At 12:37 pm, I set out onto the blue-blazed trail behind the ATC. The Appalachian Trail is marked with white blazes, and all trails connecting to the AT are blazed blue. By following the blue blazes from the ATC, I’ll eventually reach the AT. Once I see the white blazes, I make my way north along the trail towards Maine.

My descent out of Harpers Ferry involves a lot of steps before reaching the confluence of the Shenandoah and Potomac Rivers. At this point, I reach the flattest stretch of trail I will ever encounter, where the AT briefly shares foot traffic with bicycles.

I see two hikers ahead and wonder if I’m walking fast or if they’re slow. It ended up being the latter. As I gained on them, they confessed that they both really had to pee but saw me approaching from behind and wanted to wait until I passed ahead. But as I tried to do so, they started chatting me up.

Wolfie informed me that they started in Georgia in February. I asked if he knew Halloween and he said yeah, he’s a great guy! I told them that Halloween had told me about a day he hiked 42 miles. Wolfie was not surprised and said he once saw a hiker out at 4am, suspecting it was Halloween. Kamikaze came back after peeing behind us, and Wolfie went to do his business. I told Kamikaze it was my first day on trail for my flip flop hike. He immediately told me that there was a hostel I should avoid down south and urged me to write down the name. I took out my phone and created a new note titled, “hostels to avoid,” and listed the one he mentioned. Wolfie came back and the three of us walked slowly down the bike path together. They told me of their struggles over the past few days, like hiking 26 miles in the rain. They were both in good spirits, giving credit to new shoes they had gotten in town. Wolfie insisted that he would be getting new shoes every 300 miles instead of pushing his shoes to 500 miles. He felt it made a huge difference.

Kamikaze lit a cigarette and smoked while the two of them imparted their wisdom onto me, like keeping my mileage low to start. Wolfie spoke highly of Kamikaze’s ability to tackle big climbs with ease. Wolfie commented on my gaiters. “Dirty Girl gaiters? Right on!” We were all wearing them, but mine were the most vibrant, with a Lisa Frank style rainbow leopard print. This accessory is part of the unofficial thru hiker uniform, something that is a tip off that we might be trying to tackle the whole trail within a calendar year.

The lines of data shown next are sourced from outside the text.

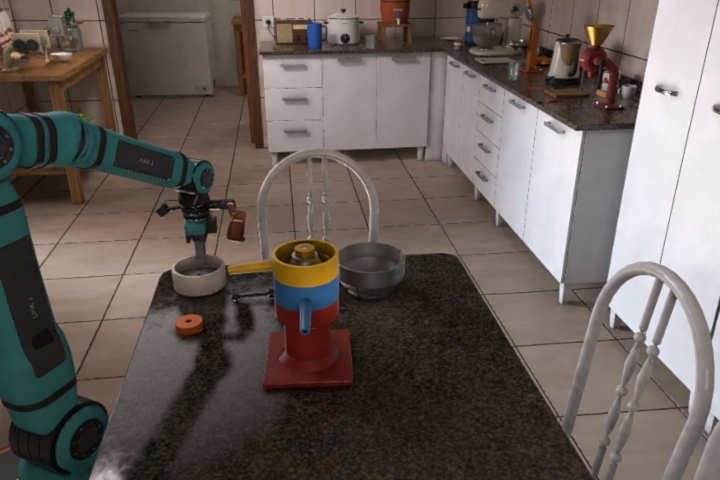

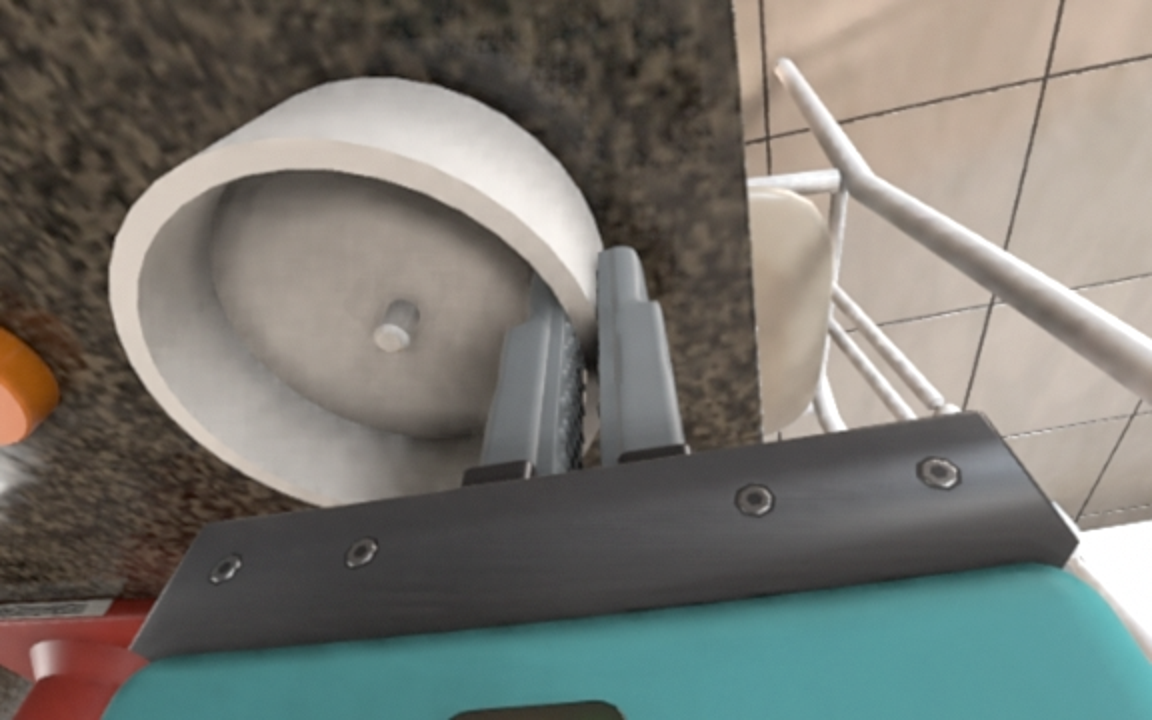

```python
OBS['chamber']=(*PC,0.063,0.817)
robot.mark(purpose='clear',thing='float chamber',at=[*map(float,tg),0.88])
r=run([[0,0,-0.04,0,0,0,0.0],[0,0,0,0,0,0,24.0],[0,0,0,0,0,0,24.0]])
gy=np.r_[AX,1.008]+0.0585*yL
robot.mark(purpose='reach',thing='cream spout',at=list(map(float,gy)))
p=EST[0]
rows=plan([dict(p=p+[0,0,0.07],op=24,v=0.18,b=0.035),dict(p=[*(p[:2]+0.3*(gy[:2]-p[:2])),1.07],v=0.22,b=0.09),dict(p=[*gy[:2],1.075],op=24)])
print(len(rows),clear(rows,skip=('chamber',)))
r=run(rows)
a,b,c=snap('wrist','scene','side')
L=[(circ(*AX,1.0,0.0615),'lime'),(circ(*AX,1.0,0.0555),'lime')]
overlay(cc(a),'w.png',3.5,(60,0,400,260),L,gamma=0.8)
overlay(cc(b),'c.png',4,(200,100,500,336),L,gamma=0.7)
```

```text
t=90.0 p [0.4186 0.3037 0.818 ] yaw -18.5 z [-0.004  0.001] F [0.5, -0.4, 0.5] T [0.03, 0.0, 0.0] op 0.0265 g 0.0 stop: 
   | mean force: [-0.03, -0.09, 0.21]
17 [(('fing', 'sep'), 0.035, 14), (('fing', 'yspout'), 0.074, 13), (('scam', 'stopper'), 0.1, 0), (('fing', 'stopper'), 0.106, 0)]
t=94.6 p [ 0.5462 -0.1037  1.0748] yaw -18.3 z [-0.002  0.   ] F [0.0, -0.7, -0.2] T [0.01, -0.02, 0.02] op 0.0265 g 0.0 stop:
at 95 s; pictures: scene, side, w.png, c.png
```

Kamikaze said that he didn’t want to be negative, but the views had gotten old, and they all look the same. We passed by a small waterfall visible under the arch of a bridge. He said you learn to appreciate cool things like that with time. I wanted to take a picture, but my new friends weren’t going to stop, and I was more interested in continuing our conversation.

We chatted a bit about trail magic, the random acts of kindness from strangers who will give food, water, or rides to hikers. A well wisher apologized to Wolfie that she didn’t have something to give him, and he suggested that she could buy him a coffee. And she did! I laughed at the story. It wasn’t rude but it was bold. I told them of the time I had hiked up North Kinsman and sat at the summit with some thru hikers. One of them told a day hiker that all he could think about lately was peanut butter and jelly sandwiches, that he would do anything for one. And she gave him one! Wolfie and Kamikaze were delighted at this story. We all agreed it doesn’t hurt to ask for what you want. The worst someone can do is say no.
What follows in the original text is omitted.